Critics at the time (and since) have noted how many of the episodes in this film are similar to earlier Chaplin works: The Rink (1916), with its daredevil roller-skating ballet; The Floorwalker (1916), which also includes a scene of Charlie's difficulties with an escalator; and Easy Street (1917), in which he also battles criminals.

A resemblance has been noted between the factory boss's surveillance of his employees and his instructions to them via a giant screen and the video system later used by Big Brother in George Orwell's Nineteen Eighty-Four.

The main melody Chaplin wrote for Modern Times had lyrics added to it in 1954 by John Turner and Geoffrey Parsons; that's when it became known as "Smile." Nat King Cole recorded it and had a #10 hit on the Billboard charts that year. The lyrics ("Smile though your heart is aching/Smile even though it's breaking/When there are clouds in the sky/You'll get by") were no doubt inspired by the final moments of the film when Charlie tells the Gamin, "We'll get along," and enjoins her to smile.
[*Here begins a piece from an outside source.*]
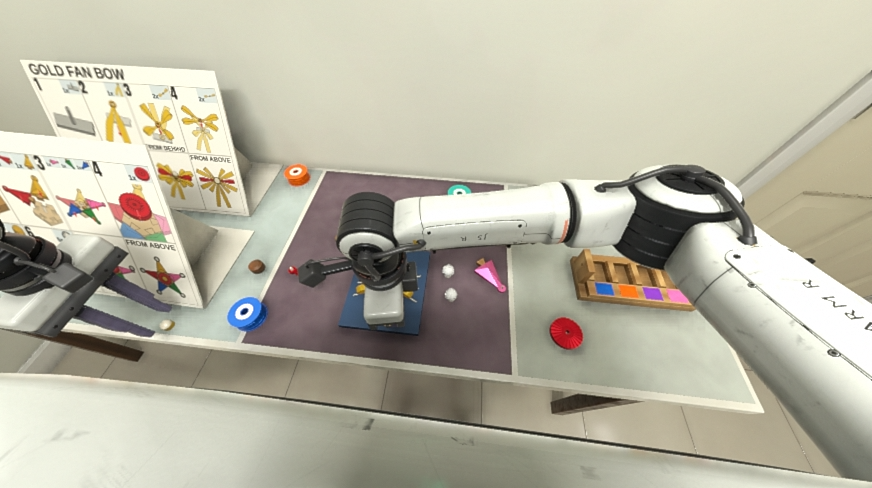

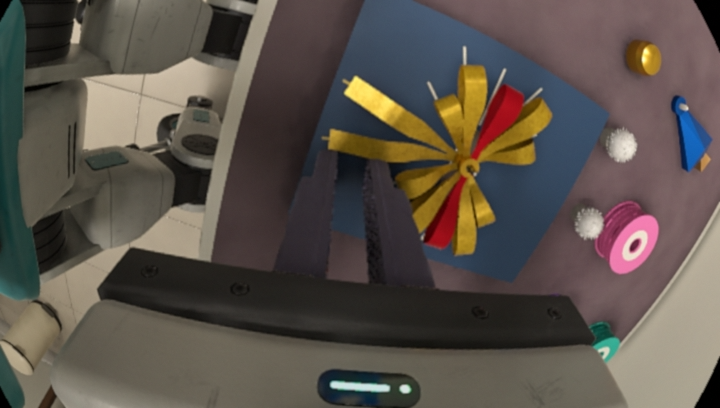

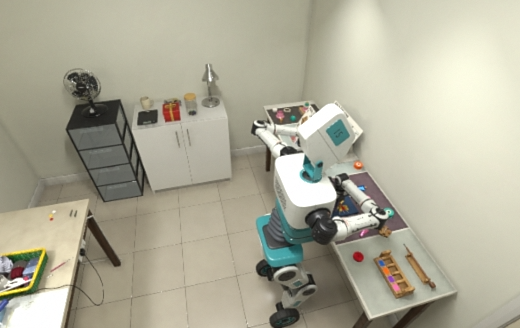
The song has been covered by such diverse performers as Michael Bolton, Eric Clapton, Lyle Lovett, Diana Ross, Tony Bennett, Jimmy Durante, and many others.

Robert Downey, Jr., who was Oscar®-nominated for playing the actor-director in the biopic Chaplin (1992), recorded "Smile" on his 2004 CD release "The Futurist."
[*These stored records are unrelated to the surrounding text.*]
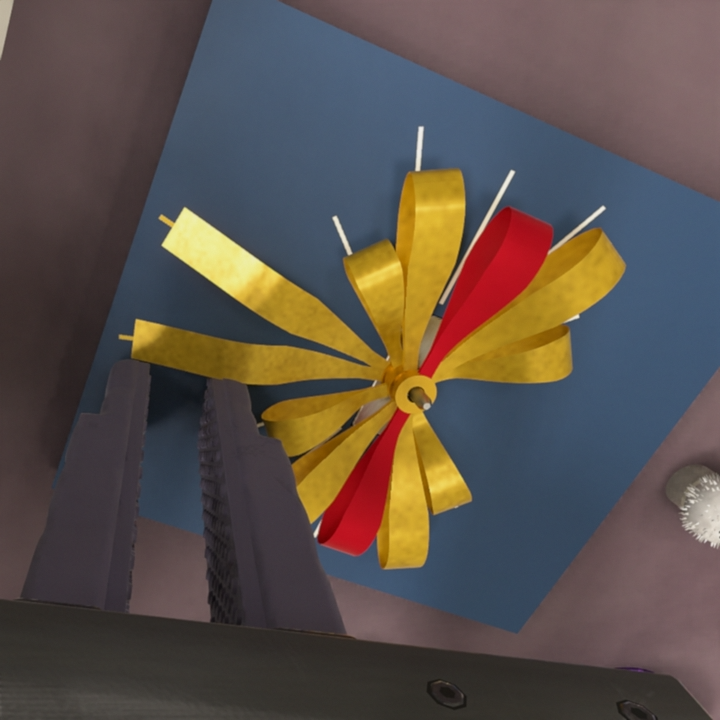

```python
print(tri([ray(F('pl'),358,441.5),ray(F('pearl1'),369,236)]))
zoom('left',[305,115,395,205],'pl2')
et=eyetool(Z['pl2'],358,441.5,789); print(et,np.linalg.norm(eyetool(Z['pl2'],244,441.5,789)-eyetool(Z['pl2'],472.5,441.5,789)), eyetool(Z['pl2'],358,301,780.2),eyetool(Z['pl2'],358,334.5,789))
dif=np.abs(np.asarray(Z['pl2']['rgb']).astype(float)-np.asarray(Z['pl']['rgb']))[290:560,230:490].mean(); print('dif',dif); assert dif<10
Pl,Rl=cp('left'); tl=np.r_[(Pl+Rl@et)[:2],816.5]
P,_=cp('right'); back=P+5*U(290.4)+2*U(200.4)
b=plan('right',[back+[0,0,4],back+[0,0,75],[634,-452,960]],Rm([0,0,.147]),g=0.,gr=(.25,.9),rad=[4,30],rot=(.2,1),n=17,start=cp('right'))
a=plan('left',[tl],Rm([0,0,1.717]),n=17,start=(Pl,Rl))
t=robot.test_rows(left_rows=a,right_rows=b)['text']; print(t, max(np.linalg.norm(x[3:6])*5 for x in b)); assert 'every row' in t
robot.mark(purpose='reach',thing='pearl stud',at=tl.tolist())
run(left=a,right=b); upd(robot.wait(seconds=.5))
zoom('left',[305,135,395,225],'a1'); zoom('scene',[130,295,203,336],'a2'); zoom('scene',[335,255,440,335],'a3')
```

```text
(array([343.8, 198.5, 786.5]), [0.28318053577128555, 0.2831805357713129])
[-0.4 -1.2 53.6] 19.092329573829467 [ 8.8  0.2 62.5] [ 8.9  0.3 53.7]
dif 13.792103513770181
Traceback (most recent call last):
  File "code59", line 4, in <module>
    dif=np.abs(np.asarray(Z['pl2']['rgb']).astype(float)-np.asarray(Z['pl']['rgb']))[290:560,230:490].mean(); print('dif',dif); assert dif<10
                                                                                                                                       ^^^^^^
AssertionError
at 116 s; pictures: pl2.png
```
In addition to Chaplin's own composition and his uncredited use of the melody of the French ditty "Titine," the score of Modern Times includes snippets of the popular songs "Hallelujah, I'm a Bum," "Prisoner's Song," "How Dry I Am," and "In the Evening by the Moonlight."
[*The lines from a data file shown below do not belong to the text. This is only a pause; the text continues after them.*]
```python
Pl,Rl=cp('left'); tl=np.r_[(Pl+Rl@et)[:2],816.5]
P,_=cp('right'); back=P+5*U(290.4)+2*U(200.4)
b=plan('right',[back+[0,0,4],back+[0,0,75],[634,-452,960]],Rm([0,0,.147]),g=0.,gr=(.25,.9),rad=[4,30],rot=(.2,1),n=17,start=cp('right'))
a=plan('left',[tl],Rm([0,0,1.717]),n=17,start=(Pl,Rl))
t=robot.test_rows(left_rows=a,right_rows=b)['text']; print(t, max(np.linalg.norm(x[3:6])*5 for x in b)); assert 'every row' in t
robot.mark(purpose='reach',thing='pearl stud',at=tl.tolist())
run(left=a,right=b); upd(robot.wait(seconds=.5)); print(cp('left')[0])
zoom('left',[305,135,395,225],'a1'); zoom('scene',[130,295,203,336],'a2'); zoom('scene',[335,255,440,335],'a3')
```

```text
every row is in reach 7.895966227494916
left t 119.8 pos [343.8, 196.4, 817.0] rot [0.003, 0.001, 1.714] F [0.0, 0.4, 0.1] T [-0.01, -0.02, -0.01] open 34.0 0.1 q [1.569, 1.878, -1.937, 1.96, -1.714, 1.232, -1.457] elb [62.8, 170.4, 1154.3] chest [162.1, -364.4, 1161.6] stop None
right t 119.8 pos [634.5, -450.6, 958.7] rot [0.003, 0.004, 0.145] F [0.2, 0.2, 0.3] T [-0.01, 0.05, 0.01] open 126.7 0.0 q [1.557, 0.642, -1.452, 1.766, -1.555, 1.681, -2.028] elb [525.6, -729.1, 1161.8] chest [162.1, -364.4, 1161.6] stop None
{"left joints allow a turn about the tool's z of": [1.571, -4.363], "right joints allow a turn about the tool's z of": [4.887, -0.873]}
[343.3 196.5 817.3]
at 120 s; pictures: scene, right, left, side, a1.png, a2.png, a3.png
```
Chaplin's score for Modern Times was performed in the mid-1930s by the Philadelphia Philharmonic Orchestra under the title "A Modern Symphony."

The similarities between Modern Times and the French release À nous la liberté (1931), in which writer-director René Clair also satirized the mechanization of work and society, led to a lawsuit of more than a million dollars brought by the film's production company, Tobis, against Chaplin. The suit, however, was not supported by Clair, who insisted he had been strongly influenced throughout his career by Chaplin and was flattered that the great film artist would borrow from him.